Metaphysically, postmodernism is anti-realist, holding that it is impossible to speak meaningfully about an independently existing reality. Postmodernism substitutes instead a social-linguistic, constructionist account of reality. Epistemologically, having rejected the notion of an independently existing reality, postmodernism denies that reason or any other method is a means of acquiring objective knowledge of that reality. Having substituted social-linguistic constructs for that reality, postmodernism emphasizes the subjectivity, conventionality, and incommensurability of those constructions. Postmodern accounts of human nature are consistently collectivist, holding that individuals’ identities are constructed largely by the social-linguistic groups that they are a part of, those groups varying radically across the dimensions of sex, race, ethnicity, and wealth. Postmodern accounts of human nature also consistently emphasize relations of conflict between those groups; and given the de-emphasized or eliminated role of reason, post-modern accounts hold that those conflicts are resolved primarily by the use of force, whether masked or naked; the use of force in turn leads to relations of dominance, submission, and oppression. Finally, postmodern themes in ethics and politics are characterized by an identification with and sympathy for the groups perceived to be oppressed in the conflicts, and a willingness to enter the fray on their behalf.

Let’s see if I can digest Hick’s ideas a bit further. Before doing that I need to touch on his description of modernism, the philosophical outlook that preceded postmodernism. Modernism reflects the Enlightenment in which thinkers agreed that there is an objective reality and that we have the ability to reason from the facts to sound, objective conclusions that we can defend and explain.

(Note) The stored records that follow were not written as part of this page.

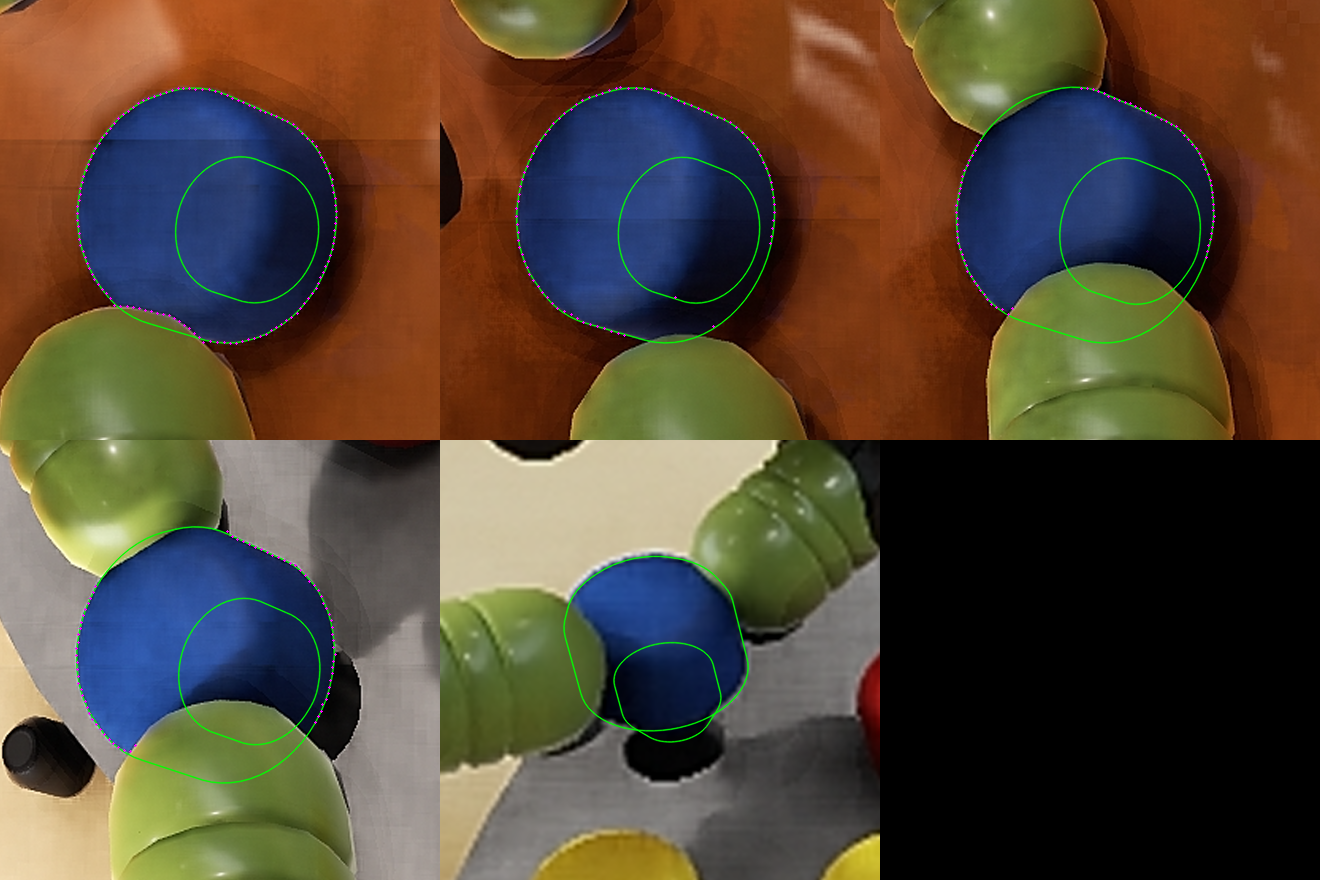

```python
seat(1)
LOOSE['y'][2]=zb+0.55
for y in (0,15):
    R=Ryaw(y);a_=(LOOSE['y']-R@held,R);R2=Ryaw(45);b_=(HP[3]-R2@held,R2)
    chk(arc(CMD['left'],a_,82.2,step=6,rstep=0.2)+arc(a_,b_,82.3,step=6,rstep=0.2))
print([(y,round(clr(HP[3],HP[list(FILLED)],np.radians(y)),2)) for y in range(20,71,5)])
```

Postmodernism then fundamentally disagrees with the modernist, Enlightenment worldview. If, as postmodernists claim, that we can’t forge objective conclusions about the world then “truth” belongs to the winner of the inevitable resulting power struggle. And unfortunately that means we’re free to treat people who disagree with us as sub-human demons because they threaten our grasp on the reins of power and they’re considered agents of oppression so it’s OK to ignore or even silence those who disagree.